A leitura mais superficial dos fatos ocorridos em 15 de novembro de 1889 mostra que marechal Deodoro da Fonseca proclamou a República no Brasil. Acabava, assim, o governo imperial de Dom Pedro II, por meio de um decreto, que o expulsava do país, junto com sua família. Levante político-militar? Golpe palaciano? Conspiração? Movimento revolucionário? Há diversas classificações sobre os acontecimentos que marcaram o advento da República e o sentido das mudanças de regime. Alguns historiadores chegam a comparar o evento a uma espécie de fim do "antigo regime", porém sem revolução.

Uma interpretação que considero ponderada, e sem exageros, permite enxergar que a República emergiu em meio a transformações estruturais da sociedade brasileira no século XIX. Respondeu a alguns problemas fundamentais que não haviam sido resolvidos pelo sistema político surgido com o processo de Independência. A manutenção de uma sociedade aristocrática e escravista e a perpetuação de valores tradicionais, elitistas e antidemocráticos, bem como a marginalização de amplos setores da população da esfera política, aprofundaram as tensões geradas por mudanças da economia brasileira na direção de uma nova realidade industrial e urbana.

As lutas pelo fim da escravidão, pela maior autonomia das províncias e dos municípios, pelo aumento da participação política da população, pelo mandato político não vitalício e legitimado pelo voto e pelos critérios de mérito para o acesso aos principais postos do Estado, enfim, toda uma vertente de anseios democráticos convergiu para o movimento republicano, razão pela qual ele passou a significar um caminho de ruptura com a tradição colonial perpetuada pela monarquia.

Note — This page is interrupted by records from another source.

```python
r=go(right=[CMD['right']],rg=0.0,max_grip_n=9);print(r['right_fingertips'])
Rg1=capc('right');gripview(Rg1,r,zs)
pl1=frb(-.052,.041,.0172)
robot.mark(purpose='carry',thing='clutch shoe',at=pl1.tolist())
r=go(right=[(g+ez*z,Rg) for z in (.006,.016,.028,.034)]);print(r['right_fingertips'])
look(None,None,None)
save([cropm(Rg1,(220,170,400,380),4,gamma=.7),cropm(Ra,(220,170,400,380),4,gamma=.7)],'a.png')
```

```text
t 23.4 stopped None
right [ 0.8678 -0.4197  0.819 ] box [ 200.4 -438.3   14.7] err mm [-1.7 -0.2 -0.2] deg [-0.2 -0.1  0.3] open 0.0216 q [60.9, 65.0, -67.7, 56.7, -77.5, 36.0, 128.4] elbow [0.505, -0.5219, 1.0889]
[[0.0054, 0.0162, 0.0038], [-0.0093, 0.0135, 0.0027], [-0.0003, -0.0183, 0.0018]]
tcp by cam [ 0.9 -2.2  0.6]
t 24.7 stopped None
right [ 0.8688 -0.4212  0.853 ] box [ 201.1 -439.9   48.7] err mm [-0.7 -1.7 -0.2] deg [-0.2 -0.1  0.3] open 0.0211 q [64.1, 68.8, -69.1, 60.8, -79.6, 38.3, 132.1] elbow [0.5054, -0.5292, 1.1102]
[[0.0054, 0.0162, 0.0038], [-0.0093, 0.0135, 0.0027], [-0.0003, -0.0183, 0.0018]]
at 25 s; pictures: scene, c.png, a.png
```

Apesar desse conjunto de significados, a instauração da República no Brasil não se deu por meio de um evento de massas. Tornou-se célebre a frase do jornalista Aristides Lobo de que "O povo assistiu bestializado" à Proclamação da República. Um indicativo do baixo teor popular do movimento que culminou com os fatos de 15 de novembro. Da mesma forma, Silvio Romero denunciava, já em 1893, que o novo regime havia sido incapaz de fundar no Brasil "uma república democrática livre", ao comentar o comportamento das elites políticas brasileiras de seu tempo e seu desdém pelo povo.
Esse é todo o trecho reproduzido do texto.